Now, the Bininj, Mawng, and Amurdak Aboriginal people teamed up with archaeologists led by Paul Tacon of Griffith University to finally isolate the works from this hidden period. They show a land in flux, where sea level rise meant the coasts retreated backward 150 feet per year, where mangrove forests came to dominate the near-shore landscape, and increased rainfall fed already swollen rivers.
Using the local Mawng People’s language, one of Tacon’s Bininj Aboriginal collaborators has dubbed the new rock art style the Maliwawa Style. After 8 years of field surveying and work, the team has documented 572 Maliwawa paintings and is ready to share their story with the world.
“It was really exciting to find previously undocumented shelters with lots of Maliwawa figures on walls and ceilings, sometimes in scenes,” Tacon told Archaeology Magazine, where a reader can read their feature piece on the topic. “When we saw these paintings for the first time, there was a rush of adrenaline, much excitement, cheering, and lots of shouts to each other.”
16,000 years ago, paintings were simply images of animals, while 5,000 years later the style shifts to one depicting humans interacting with animals and the landscape with tools. Then there’s the 4 millenium gap recently filled by the Maliwawa Style, before Aborigines began using unique floral motifs around 4,000 years ago, and practicing anatomical drawings 2,000 years after that.
Maliwawa Style figures showcase people in dreamlike floating poses. Metamorphoses are common, with humans taking on the shapes of animals—like a kangaroo head. Furthermore, the interplay between human and animal is more intimate than any other style.
They also depict evidence of a changing climate, with the first-ever painting of a dugong found anywhere on Earth. Many snakes and reptiles are shown, perhaps because their burrows were being flooded routinely.

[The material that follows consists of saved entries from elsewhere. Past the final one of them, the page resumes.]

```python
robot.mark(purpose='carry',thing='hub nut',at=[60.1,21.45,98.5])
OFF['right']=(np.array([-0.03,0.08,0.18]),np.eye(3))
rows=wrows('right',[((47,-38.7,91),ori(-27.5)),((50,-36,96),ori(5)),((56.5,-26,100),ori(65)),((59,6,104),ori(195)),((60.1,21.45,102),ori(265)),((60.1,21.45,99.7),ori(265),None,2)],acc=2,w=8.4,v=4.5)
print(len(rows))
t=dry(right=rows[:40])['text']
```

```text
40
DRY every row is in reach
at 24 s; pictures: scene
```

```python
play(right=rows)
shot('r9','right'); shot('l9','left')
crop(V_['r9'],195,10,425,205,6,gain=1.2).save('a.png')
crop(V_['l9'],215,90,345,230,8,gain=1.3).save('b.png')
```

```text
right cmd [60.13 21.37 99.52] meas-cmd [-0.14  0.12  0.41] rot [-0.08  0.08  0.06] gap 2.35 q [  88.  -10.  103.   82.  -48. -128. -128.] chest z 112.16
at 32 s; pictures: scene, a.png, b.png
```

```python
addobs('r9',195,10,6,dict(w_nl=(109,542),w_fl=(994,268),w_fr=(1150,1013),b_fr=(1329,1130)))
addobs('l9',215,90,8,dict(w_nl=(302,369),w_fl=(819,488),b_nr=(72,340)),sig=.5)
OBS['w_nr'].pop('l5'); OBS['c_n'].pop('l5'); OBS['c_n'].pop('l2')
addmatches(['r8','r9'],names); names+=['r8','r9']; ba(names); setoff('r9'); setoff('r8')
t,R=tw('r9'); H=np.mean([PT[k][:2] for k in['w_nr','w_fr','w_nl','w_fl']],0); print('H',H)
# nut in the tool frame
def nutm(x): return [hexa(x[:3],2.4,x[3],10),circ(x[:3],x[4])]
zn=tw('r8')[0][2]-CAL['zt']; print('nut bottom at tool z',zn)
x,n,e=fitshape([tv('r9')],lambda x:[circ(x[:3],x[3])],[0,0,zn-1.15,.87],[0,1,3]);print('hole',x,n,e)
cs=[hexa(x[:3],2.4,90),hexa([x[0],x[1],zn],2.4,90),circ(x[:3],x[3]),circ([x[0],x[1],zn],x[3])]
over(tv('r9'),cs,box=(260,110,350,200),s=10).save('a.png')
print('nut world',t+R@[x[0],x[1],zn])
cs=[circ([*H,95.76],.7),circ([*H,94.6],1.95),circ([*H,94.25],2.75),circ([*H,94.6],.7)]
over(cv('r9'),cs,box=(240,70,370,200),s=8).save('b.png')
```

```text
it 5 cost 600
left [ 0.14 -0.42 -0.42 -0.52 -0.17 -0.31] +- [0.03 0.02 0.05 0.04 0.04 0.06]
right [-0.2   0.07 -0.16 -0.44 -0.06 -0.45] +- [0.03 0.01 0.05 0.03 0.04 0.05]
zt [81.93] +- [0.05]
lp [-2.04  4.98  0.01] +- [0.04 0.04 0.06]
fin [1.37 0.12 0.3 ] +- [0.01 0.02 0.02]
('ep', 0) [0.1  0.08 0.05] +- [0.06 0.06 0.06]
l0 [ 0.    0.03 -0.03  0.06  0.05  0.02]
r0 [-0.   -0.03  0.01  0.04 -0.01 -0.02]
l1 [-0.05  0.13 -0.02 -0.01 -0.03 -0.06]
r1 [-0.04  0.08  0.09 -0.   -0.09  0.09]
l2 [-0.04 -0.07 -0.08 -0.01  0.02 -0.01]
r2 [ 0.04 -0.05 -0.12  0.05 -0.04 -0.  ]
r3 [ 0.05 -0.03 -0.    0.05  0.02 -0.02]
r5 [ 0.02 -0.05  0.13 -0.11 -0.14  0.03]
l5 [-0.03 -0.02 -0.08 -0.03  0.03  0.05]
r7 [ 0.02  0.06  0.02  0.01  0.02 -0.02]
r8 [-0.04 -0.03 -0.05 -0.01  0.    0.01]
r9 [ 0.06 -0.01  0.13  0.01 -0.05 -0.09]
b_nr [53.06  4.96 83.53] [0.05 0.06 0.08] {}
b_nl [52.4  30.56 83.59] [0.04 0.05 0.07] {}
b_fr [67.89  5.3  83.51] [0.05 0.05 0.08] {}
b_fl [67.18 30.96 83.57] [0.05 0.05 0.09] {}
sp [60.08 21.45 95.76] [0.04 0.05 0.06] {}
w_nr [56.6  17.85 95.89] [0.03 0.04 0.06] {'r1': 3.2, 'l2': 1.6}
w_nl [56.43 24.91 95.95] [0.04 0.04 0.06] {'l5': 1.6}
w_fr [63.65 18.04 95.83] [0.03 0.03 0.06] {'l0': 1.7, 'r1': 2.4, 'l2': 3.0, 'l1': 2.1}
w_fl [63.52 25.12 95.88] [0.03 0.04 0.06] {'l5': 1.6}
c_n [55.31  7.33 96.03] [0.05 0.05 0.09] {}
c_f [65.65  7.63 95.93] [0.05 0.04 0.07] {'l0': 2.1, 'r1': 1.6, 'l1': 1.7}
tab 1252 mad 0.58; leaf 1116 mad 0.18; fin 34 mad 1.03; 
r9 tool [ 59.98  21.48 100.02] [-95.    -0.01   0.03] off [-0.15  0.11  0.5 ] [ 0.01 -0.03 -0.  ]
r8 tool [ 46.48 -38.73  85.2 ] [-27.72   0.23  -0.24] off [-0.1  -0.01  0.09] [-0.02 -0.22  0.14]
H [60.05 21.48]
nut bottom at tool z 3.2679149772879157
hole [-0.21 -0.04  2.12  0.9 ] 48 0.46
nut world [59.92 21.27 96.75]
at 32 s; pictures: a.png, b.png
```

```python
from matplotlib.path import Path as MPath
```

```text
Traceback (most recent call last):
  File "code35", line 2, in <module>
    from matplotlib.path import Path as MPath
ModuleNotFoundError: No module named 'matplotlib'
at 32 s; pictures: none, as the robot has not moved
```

Archaeologist Paul Tacon (left) and Namunidjbuk Traditional Owner R. Lamilami’s son Patrick (right) examine a series of Maliwawa Style animals in a rock overhang. Courtesty – Fionna McKeague
Unlike the other rock art styles in Arnhem Land that portray the world through human eyes, Tacon and his Aboriginal collaborators find that animals are often the storytellers in Maliwawa art. Their hypothesis is that it was the ancients’ way of showing the degree to which every form of life was impacted by the dampening of their land.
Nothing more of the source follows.